How the Role Will Morph
Honest expectations about the path forward:
* The work will change. What you own in month 1 is unlikely to be what you own in month 12. The business is moving, our customer base is forming, and our product surface is still being defined.
* The title will probably change too. "Strategy & Operations Analyst" captures today. As the company grows, this seat could specialize (fund strategy, FP&A, investor relations, corp dev) or broaden (Chief of Staff or VP of Business Operations). We'll figure out the right path together based on what you're best at and what the company needs.
* You will be asked to do things outside any written JD. That is the deal at a startup. If "that's not my job" is a phrase you use often, this will not work.
* You will see things break. Models that were right last quarter will be wrong this quarter.

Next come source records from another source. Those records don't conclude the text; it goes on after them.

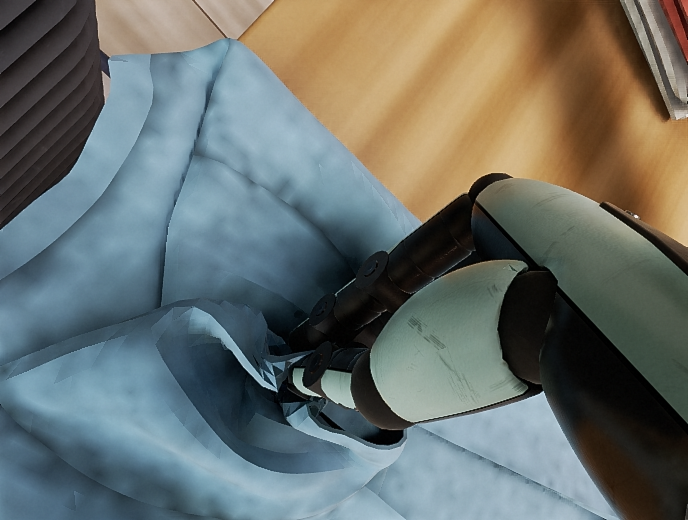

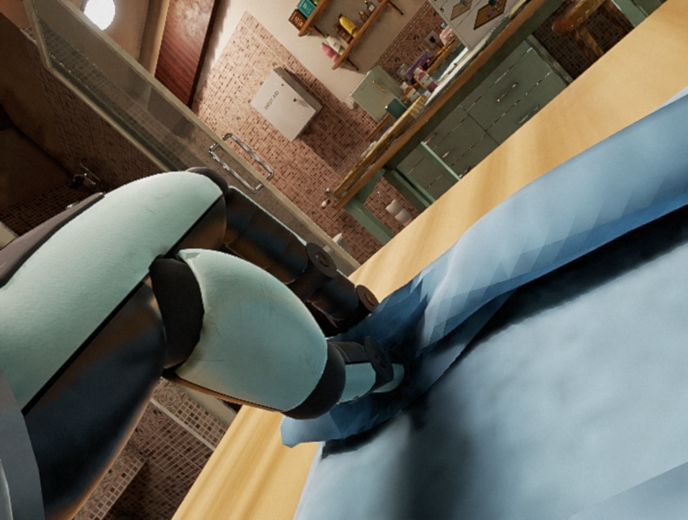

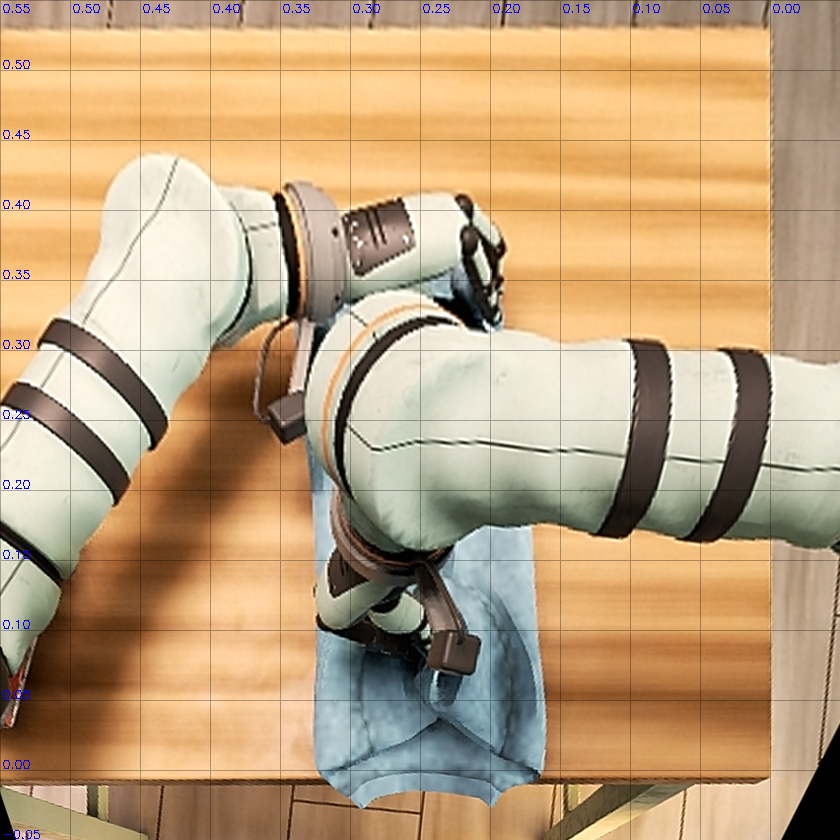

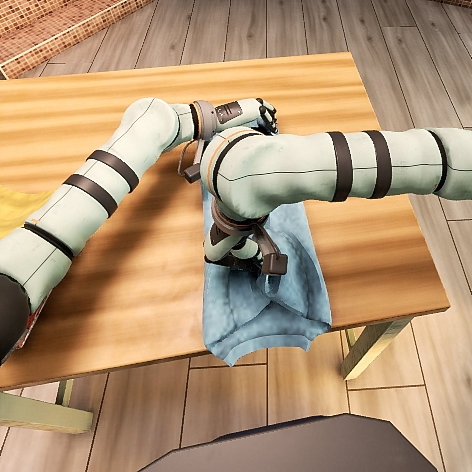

Processes that worked at 15 people will not work at 40. Part of the job is noticing and fixing.
Who You Are
* 2–5 years of experience in one of: investment banking, PE / infrastructure fund, hedge fund / trading, consulting (MBB / tier-1 boutique), quant finance, or an analyst seat at a high-performing startup.
* Comfortable with ambiguity. You can operate without a clear playbook. You ask good questions before jumping to answers, but you don't wait for perfect information to move.
* Quant DNA. You are not intimidated by a 20-tab model. You can build a waterfall from scratch. You catch a broken formula by sense of smell.
* Excellent Excel/Sheets. Comfortable with SQL, or willing to ramp fast. Bonus for Python/pandas, a BI tool (Looker, Mode, Tableau, Power BI), or dbt exposure — not required.
* Write cleanly. One-page memos. No wall-of-text. Recommendation up top, math underneath.
* Low ego, high agency. You pick up the unsexy task, you close loops, you don't need to be managed.
* Discreet. This role sees investor names, customer pricing, and unreleased financials, which you handle with complete professionalism.
* Curious about the domain. You don't need to know what a B300 is on Day 1, but you should want to.
Nice-to-Haves
* Exposure to infrastructure funds, project finance, real assets, or SPV structures.
* Familiarity with data center economics, power markets, or GPU/compute markets.
* Experience building investor decks or supporting a capital raise.
* Prior startup experience as an early analyst or Chief-of-Staff-adjacent role.
Why This Role Is Good
* You will work directly with the COO and alongside the CEO, CFO, and investor-facing leadership.
* You will touch the model that defines a $1B fund, and the operations that determine whether it hits its numbers.
* You will run real projects with real stakes — not slide-polishing.
* You will be in the room as a new company figures out what it's going to be — and you'll help shape that answer.
* You will build a résumé that opens doors in infra investing, quant strategy, or operator roles at scale.
* If you want the certainty of a mature company, this is not the seat. If you want to see how a GPU infrastructure company actually gets built from the inside — model, contracts, fleet, LPs, operations, and whatever comes next — this is the seat.